{1472} revision 0 modified: 07-30-2019 21:04 gmt

Two papers out recently in Arxive and Biorxiv:

  • A critique of pure learning: what artificial neural networks can learn from animal brains
    • Animals learn rapidly and robustly, without the need for labeled sensory data, largely through innate mechanisms as arrived at and encoded genetically through evolution.
    • Still, this cannot account for the connectivity of the human brain, which is much to large for the genome; with us, there are cannonical circuits and patterns of intra-area connectivity which act as the 'innate' learning biases.
    • Mice and men are not so far apart evolutionary. (I've heard this also from people FIB-SEM imaging cortex) Hence, understanding one should appreciably lead us to understand the other. (I agree with this sentiment, but for the fact that lab mice are dumb, and have pretty stereotyped behaviors).
    • References Long short term memory and learning to learn in networks of spiking neurons -- which claims that a hybrid algorithm (BPTT with neuronal rewiring) with realistic neuronal dynamics markedly increases the computational power of spiking neural networks.
  • What does it mean to understand a neural network?
    • As has been the intuition with a lot of neuroscientists probably for a long time, posits that we have to investigate the developmental rules (wiring and connectivity, same as above) plus the local-ish learning rules (synaptic, dendritic, other .. astrocytic).
      • The weights themselves, in either biological neural networks, or in ANN's, are not at all informative! (Duh).
    • Emphasizes the concept of compressability: how much information can be discarded without impacting performance?
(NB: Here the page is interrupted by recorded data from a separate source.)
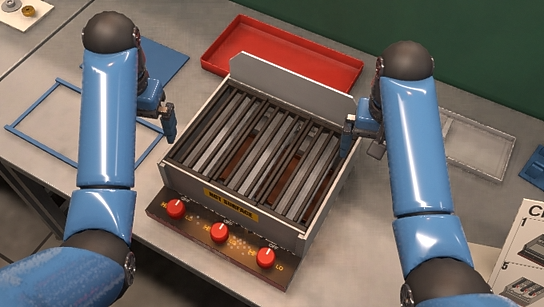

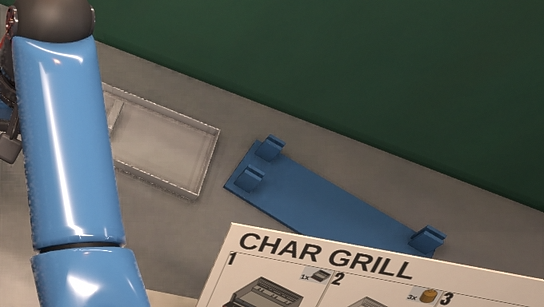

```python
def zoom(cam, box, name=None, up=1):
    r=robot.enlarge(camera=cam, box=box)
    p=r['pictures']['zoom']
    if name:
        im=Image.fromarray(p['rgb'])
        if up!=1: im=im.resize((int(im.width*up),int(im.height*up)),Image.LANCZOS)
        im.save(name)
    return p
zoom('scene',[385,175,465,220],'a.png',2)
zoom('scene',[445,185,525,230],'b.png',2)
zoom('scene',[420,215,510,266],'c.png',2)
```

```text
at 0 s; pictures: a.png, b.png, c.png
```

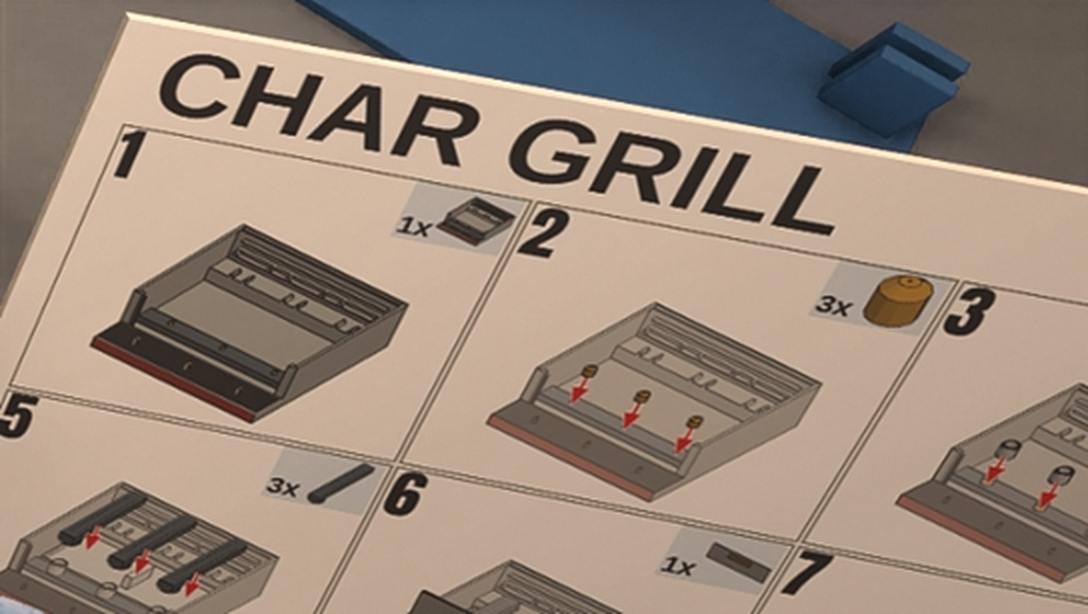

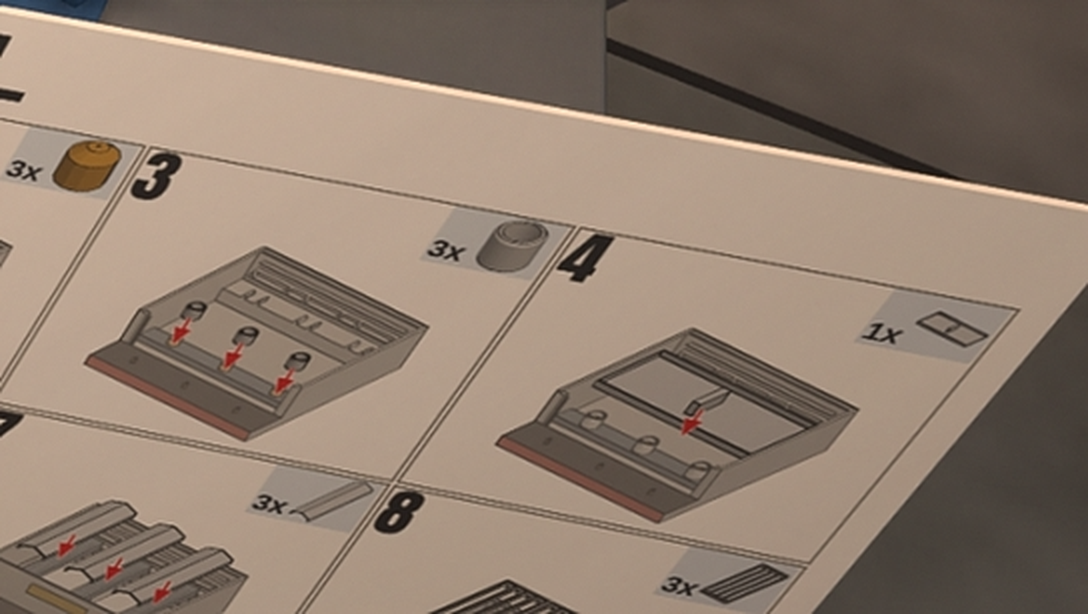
With some modern ANN's, 30-50x compression is possible. Authors here argue that little compression is possible in the human brain -- the wealth of all those details about the world are needed! In other words, no compact description is possible.
    • Hence, you need to learn how the network learns those details, and how it's structured so that important things are learned rapidly and robustly, as seen in animals (very similar to above).